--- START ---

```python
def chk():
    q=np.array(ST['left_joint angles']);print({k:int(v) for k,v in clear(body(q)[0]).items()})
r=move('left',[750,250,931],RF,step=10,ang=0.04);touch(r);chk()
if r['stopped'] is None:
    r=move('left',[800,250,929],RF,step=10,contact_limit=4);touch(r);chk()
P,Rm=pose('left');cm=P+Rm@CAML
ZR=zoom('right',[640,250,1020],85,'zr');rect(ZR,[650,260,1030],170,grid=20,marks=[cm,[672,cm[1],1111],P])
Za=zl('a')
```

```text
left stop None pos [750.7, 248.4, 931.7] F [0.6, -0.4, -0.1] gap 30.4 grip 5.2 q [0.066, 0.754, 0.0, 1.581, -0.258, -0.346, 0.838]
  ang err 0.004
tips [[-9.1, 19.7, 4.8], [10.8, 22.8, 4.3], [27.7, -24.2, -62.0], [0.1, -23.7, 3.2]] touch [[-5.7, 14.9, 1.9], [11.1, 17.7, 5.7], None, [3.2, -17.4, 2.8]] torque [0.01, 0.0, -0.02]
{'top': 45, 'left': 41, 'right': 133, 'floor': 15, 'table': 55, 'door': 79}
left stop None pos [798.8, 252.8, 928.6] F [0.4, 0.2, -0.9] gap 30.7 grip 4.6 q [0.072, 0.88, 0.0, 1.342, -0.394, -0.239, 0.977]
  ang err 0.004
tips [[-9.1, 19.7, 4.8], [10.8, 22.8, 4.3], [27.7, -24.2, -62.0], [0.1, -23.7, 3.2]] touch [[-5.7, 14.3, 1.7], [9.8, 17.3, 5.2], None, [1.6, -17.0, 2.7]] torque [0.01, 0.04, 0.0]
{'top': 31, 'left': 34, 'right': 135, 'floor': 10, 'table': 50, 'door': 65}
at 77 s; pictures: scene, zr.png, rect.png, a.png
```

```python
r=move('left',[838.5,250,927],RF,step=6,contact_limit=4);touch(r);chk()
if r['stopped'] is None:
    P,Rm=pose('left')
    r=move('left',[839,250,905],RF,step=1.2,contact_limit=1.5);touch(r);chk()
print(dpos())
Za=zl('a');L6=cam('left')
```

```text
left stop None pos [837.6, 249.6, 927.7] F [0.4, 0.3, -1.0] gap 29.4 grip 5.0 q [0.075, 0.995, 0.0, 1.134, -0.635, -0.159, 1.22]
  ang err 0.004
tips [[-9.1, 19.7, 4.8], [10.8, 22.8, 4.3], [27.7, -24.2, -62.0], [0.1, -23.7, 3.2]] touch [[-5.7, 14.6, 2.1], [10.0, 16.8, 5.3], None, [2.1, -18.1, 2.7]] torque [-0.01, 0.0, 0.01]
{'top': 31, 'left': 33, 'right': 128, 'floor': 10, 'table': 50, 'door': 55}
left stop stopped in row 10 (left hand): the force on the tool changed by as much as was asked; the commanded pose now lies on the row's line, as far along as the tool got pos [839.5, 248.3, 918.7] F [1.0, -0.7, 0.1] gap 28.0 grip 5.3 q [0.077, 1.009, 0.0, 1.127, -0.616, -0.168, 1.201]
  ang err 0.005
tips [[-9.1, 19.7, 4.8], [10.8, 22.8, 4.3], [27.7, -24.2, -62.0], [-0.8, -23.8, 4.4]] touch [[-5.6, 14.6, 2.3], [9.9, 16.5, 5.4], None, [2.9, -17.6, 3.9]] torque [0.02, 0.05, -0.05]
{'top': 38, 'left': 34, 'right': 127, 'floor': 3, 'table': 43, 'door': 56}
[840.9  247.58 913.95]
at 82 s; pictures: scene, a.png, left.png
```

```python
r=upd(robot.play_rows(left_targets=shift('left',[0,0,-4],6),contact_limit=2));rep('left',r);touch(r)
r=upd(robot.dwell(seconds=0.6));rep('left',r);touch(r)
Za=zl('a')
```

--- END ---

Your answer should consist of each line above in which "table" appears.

{'top': 45, 'left': 41, 'right': 133, 'floor': 15, 'table': 55, 'door': 79}
{'top': 31, 'left': 34, 'right': 135, 'floor': 10, 'table': 50, 'door': 65}
{'top': 31, 'left': 33, 'right': 128, 'floor': 10, 'table': 50, 'door': 55}
{'top': 38, 'left': 34, 'right': 127, 'floor': 3, 'table': 43, 'door': 56}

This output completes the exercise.